Auch der Brite interessiert sich für ein Reibungsverhältnis: nämlich, wie sich Schlaf und Informationsverarbeitung zueinander verhalten. „Zumindest in der westlichen Welt kuratiert fast jeder Mensch heutzutage sein eigenes Informationsuniversum“, sagt Richter. Die damit einhergehende Vernetzung torpediert unsere Nachtruhe. 24/7-Kommunikationsoptionen sorgen dafür, dass nicht nur unsere elektronischen Endgeräte, sondern wir selbst in einem Always-on-Modus sind.
„Zugleich brauchen wir den Schlaf, besonders fürs Lernen. Während wir abschalten, konsolidieren sich Erinnerungen.“ Unser Gehirn arbeitet nachts so hart wie am Tage.
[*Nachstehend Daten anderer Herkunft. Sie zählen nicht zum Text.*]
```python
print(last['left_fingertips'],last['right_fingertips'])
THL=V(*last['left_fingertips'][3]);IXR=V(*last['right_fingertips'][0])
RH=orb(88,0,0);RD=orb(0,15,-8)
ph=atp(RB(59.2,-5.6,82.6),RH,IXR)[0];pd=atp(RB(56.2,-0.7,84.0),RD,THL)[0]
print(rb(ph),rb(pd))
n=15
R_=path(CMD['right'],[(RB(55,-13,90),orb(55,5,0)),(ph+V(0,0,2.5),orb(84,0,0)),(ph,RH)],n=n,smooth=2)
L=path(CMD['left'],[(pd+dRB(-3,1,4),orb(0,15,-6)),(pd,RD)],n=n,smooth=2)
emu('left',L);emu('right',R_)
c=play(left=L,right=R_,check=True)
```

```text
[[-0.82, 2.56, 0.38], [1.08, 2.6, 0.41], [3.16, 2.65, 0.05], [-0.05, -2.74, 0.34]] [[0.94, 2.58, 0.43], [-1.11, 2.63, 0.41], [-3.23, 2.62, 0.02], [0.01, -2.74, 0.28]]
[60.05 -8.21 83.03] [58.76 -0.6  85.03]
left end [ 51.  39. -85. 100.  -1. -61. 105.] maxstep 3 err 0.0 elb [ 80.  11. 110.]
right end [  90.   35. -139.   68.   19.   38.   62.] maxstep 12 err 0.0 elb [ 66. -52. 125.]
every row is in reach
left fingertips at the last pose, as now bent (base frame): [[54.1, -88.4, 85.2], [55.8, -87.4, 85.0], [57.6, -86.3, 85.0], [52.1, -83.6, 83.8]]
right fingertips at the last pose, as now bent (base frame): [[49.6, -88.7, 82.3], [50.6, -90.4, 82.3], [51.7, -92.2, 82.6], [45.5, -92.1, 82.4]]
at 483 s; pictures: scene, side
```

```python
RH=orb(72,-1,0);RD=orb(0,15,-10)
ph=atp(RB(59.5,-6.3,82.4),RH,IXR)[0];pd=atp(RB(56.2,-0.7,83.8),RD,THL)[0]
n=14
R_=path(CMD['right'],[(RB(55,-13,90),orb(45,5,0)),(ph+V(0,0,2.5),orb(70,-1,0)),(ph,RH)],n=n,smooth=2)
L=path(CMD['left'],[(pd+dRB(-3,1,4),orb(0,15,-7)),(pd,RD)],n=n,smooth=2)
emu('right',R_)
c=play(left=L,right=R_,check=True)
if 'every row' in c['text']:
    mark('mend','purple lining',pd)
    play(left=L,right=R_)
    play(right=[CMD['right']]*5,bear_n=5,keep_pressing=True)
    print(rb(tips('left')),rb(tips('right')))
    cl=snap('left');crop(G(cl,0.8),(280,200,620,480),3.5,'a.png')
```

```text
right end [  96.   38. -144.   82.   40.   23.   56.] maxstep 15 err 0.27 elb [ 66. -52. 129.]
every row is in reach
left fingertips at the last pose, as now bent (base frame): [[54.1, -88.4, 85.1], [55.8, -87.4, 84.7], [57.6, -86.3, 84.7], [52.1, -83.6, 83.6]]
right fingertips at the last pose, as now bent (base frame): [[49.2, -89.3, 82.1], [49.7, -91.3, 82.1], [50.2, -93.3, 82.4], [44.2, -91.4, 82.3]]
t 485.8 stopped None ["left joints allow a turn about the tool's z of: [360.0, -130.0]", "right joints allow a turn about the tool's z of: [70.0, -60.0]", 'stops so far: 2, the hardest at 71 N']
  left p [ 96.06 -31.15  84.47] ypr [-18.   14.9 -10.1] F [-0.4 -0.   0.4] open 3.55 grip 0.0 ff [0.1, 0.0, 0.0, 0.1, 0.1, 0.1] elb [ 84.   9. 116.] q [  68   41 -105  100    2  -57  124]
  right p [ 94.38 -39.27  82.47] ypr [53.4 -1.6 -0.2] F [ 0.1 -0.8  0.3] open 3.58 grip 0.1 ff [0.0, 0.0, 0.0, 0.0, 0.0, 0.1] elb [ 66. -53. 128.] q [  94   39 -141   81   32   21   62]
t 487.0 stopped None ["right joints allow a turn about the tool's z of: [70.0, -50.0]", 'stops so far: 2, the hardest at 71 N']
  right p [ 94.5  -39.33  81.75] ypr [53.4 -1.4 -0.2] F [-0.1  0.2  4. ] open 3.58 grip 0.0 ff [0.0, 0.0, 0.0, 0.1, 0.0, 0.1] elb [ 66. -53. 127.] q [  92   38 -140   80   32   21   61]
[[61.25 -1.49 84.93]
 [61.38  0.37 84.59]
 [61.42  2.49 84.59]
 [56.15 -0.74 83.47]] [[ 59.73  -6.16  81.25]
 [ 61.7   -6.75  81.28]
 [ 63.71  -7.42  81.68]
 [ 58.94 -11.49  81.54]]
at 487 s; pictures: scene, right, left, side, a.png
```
Im Zuge seiner Arbeit hat Richter sich mit dem Neurowissenschaftler David Eagleman über die Wirkung von Klängen auf die Traum-, Leicht- und Tiefschlafphase ausgetauscht. Doch auch wenn „Sleep“ mit Achteinhalbstunden so lange dauert wie ideale Nachtruhe: eine Schlafhilfe oder Abbildung der 90-Minuten-Zyklen, die wir jede Nacht mehrfach durchlaufen, soll das Stück nicht sein – „eher ein kreatives Experiment, bei dem sich Musik und der schlafende Geist treffen“, erklärt Richter.
Nähe zum Wiegenlied
Es gibt eine Kurzfassung, „from Sleep“ betitelt. Das Register wechselt dabei öfter als in der Langfassung. Trotzdem vergeht diese Stunde entschleunigt, es wirkt, als werde man durch wechselnde Landschaften getragen. Richters Musik ist im positiven Sinne einlullend – worin ja schon eine begriffliche Nähe zum englischen Begriff „lullaby“ steckt. Auch in Wiegenliedern fand Richter Inspiration für sein Projekt. „Schließlich sind sie ein universelles Element der menschlichen Kultur.“
Lambert: „Stay in the Dark“ (Staatsakt/Caroline);
Max Richter: „Sleep“ (Deutsche Grammophon/Universal);
Lambert live: 23. 10., FZH Lister Turm, Hannover; 24. 10., Kampnagel, Hamburg; 29. 11., Heimathafen, Berlin, wird fortgesetzt
Auch wenn Richter seine Hörer motivieren will, dem Schlaf Raum zu geben – wie Lambert nutzt er die Nacht gerne zum Arbeiten, am besten geht das für ihn zwischen 21 Uhr und 2 Uhr morgens. „Das Komponieren“, so Richter, „funktioniert ja sowieso eher wie ein Traum als wie Arbeit.“ Alle jene, die das von ihrem Job nicht sagen können, haben mit „Sleep“ nun den Soundtrack zur Nacht, der beim Runterfahren helfen kann – und deutlich interessanter klingt, als man das von konfektionierter Entspannungsmusik ansonsten gewöhnt ist.